Как раз вскоре после того, как съехал сосед, и началось Плохое. Плохое — и есть более-менее причина, по которой я больше не на Земле. Доктор Кабламбус сказал мне, когда я объяснил, как мог, про Плохое, что Плохое — «тяжелая клиническая депрессия». Уверен, доктор из Брауна сказал бы мне тоже самое, но я там никого не посещал, в основном потому, что боялся, что стоит мне заговорить об этом контексте, как пойдут слухи и я точно окажусь там, где в итоге оказался после до смешного нелепого и глупого случая в ванной.
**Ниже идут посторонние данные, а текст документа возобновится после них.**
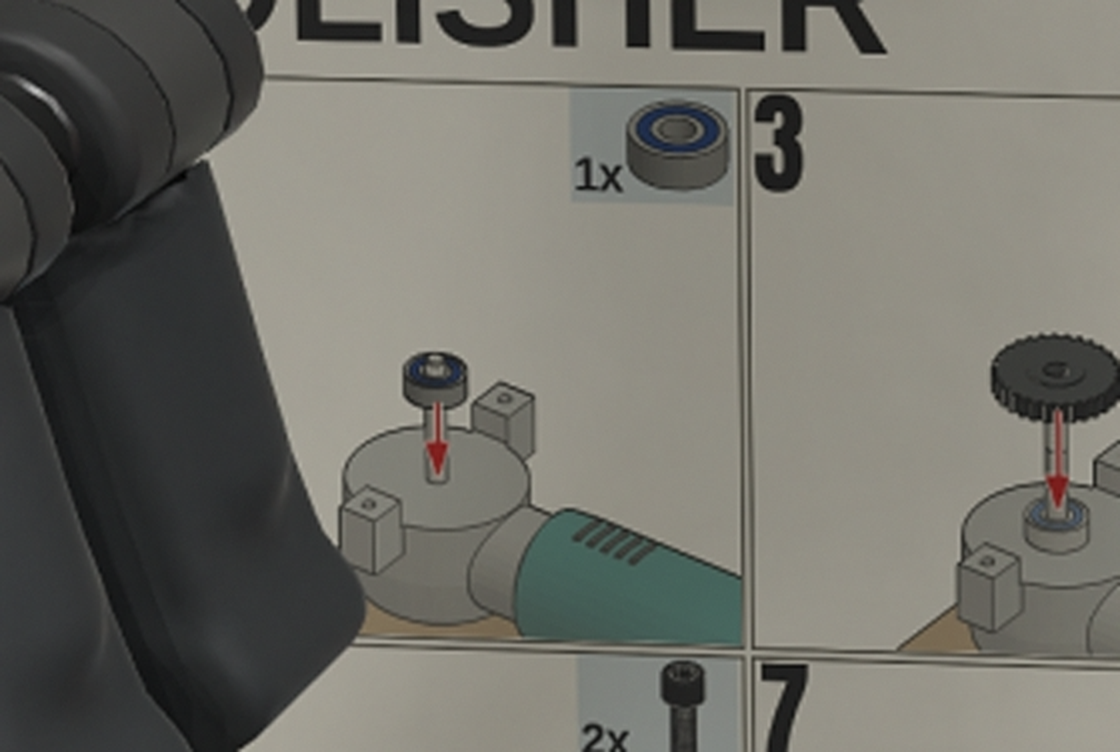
Я правда не знаю, правда ли Плохое — депрессия. Раньше я как бы всегда думал, что депрессия — просто очень сильная печаль, как бывает, когда умирает очень хорошая собака, или в «Бэмби» убивают маму Бэмби. Я думал, что это когда грустишь или даже немного поплачешь, если ты девочка, и говоришь «Ничего себе, я правда в депрессии, вот», и потом приходят друзья, если есть, и поднимают настроение или вытаскивают и ты напиваешься, и на следующее утро депрессия уже в приглушенных тонах, и через пару дней испаряется совсем. Плохое же — что, как я думаю, настоящая депрессия на самом деле — совсем другое, и неописуемо хуже. Наверное, мне стоит лучше сказать «отчасти неописуемо», потому что за последние пару лет я слышал, как некоторые описывали «настоящую» депрессию. Очень говорливый парень по телевизору сказал, что некоторые связывают ее с пребыванием под водой, под такой водой, у которой нет поверхности, по крайней мере для тебя, так что неважно, в каком направлении поплывешь — везде только вода, нет свежего воздуха и свободы движения, только ограничения и удушение, и нет света. (Не знаю, подходит ли, что депрессия — это как быть под водой, но, может, представьте момент, когда осознаешь, что для тебя поверхности нет, что ты просто утонешь и неважно, куда плыть; представьте, как вы себя будете чувствовать в этот самый момент, как Декарт в начале той второй штуки [3] , а потом представьте, что это восхитительное удушающее напряжение длится часами, днями месяцами… это больше подходит). Правда прекрасная поэтесса по имени Сильвия Плат, которой, к сожалению, больше нет с нами, сказала, что это как быть под стеклянным колпаком, и из-под него выкачали весь воздух так, что больше не можешь вздохнуть (и представьте момент, когда ваше движение невидимо останавливает стекло и вы осознаете, что вы под стеклом…) Кто-то говорит, что это как когда за тобой и под тобой всегда следует огромная черная дыра без дна, черная, черная дыра, может, со смутно различимыми зубами, и ты — часть этой дыры, так что падаешь всегда, где бы ни стоял (…а может, момент, когда осознаешь, что ты — дыра и ничего больше…)
3
Имеется в виду Вторая медитация из «Медитации о первой философии».